A. Gbegnon1, J. G. Armstrong1, J. Monestina1, J. W. Cromwell1 1University Of Iowa,General Surgery,Iowa City, IA, USA
Introduction: Hospital readmissions are costly and rates of these are increasingly being used as measures of quality. Several predictive models have been developed to aid in the identification of patients at high risk of readmission so that valuable readmission-prevention resources may be appropriately assigned. The LACE index (LI) has become the most widely used of these tools because of its ease-of-implementation using electronic health record data, even being embedded into some EHR systems. A LI of 10 or higher is frequently used to identify patients at high risk of readmission. The LI was developed primarily on non-surgical patients and has not been validated in the surgical populations to which it is now being applied. Poor discrimination of readmission risk in this population would likely result in under-resourcing of this group of patients. Our goal is to evaluate the performance of the LI on encounters of general surgery patients in our hospital.
Methods: We performed a retrospective analysis of patients who underwent a general surgery operation between January 2011 and March 2014, and whose readmission data was submitted to the National Surgical Quality Improvement Program (NSQIP). The primary outcome measure was unplanned, related readmissions within 30 days of operation. Exclusion criteria included patients who did not have a LI, who died within 30 days of their operation, and patients who had not been discharged within 30 days of their operation. To examine LI discrimination we generated a receiver operative characteristic (ROC) curve, and calculated the area under the curve (AUC). The LI was calculated by the method of van Walraven et al. from discrete elements within the EHR.
Results: There were 219 patient encounters that met inclusion criteria. The overall readmission rate in the study population was 12.8%. The readmission rate for encounters with a LI=<9 was 13.6%, while the readmission rate for LI >=10 was 9.5%. The positive predictive value using this threshold was 0.14. The AUC (c-statistic) for the LI was 0.51, indicative of poor discrimination.

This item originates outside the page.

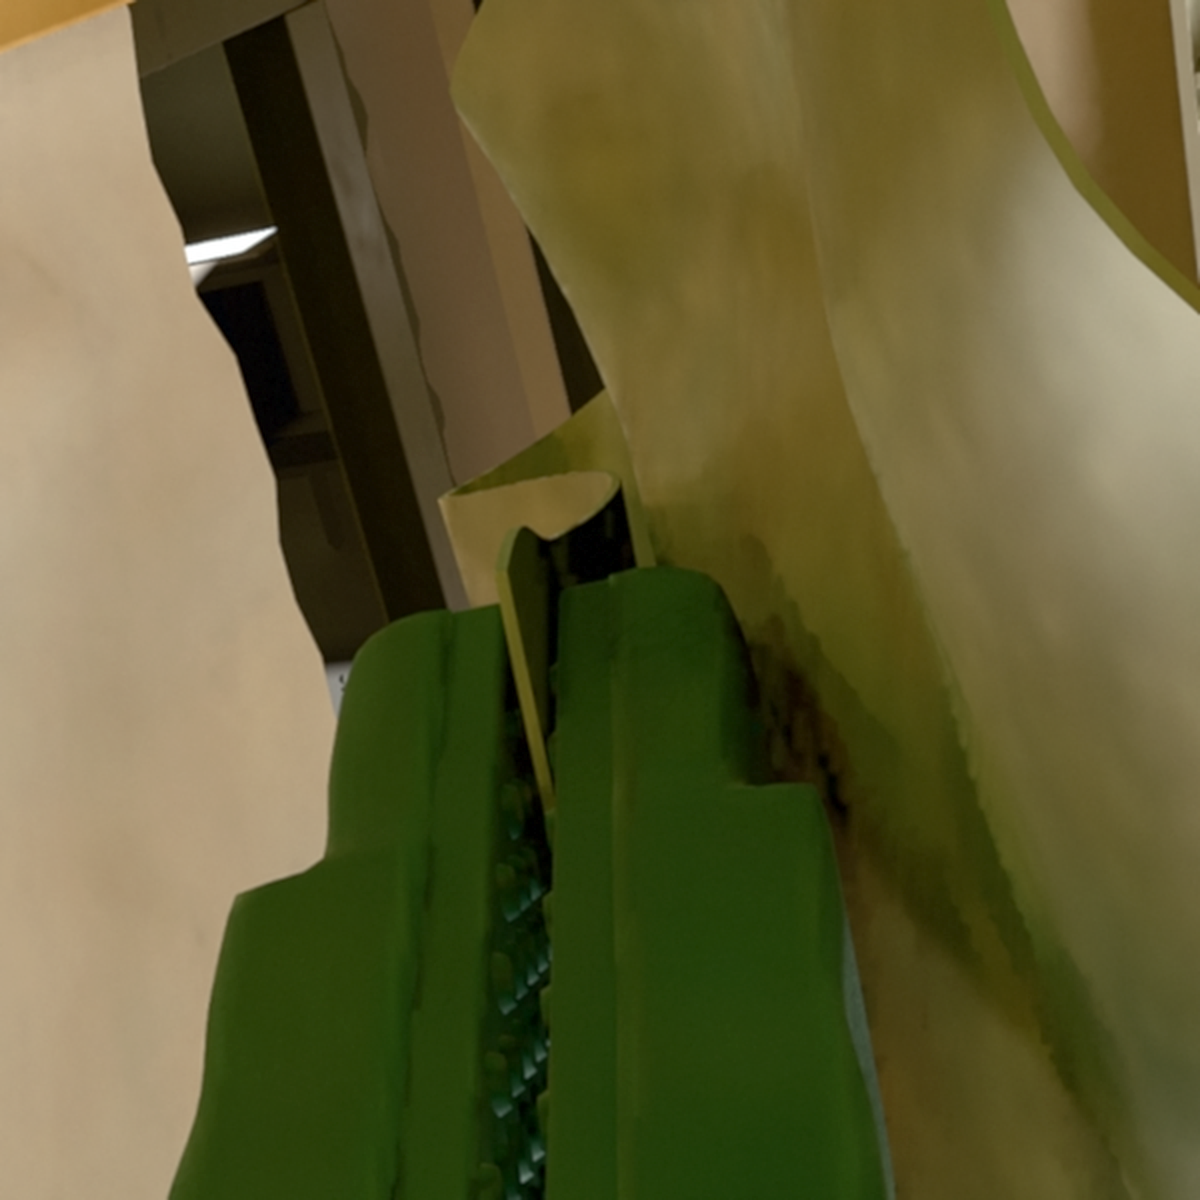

Conclusion: This study is the first to attempt to validate the LI for identifying patients at high risk of readmission in a general surgery population. The LI exhibited poor positive predictive value and discrimination approaching that of random guesses in this population. With the LI being widely applied to hospital populations for the purpose of identifying patients in need of readmission prevention resources, general surgery patients may be under-resourced where this index is being used. Surgeons and hospitals should be aware of the limitations of the LI and seek other strategies for identifying surgical patients at high risk of readmission.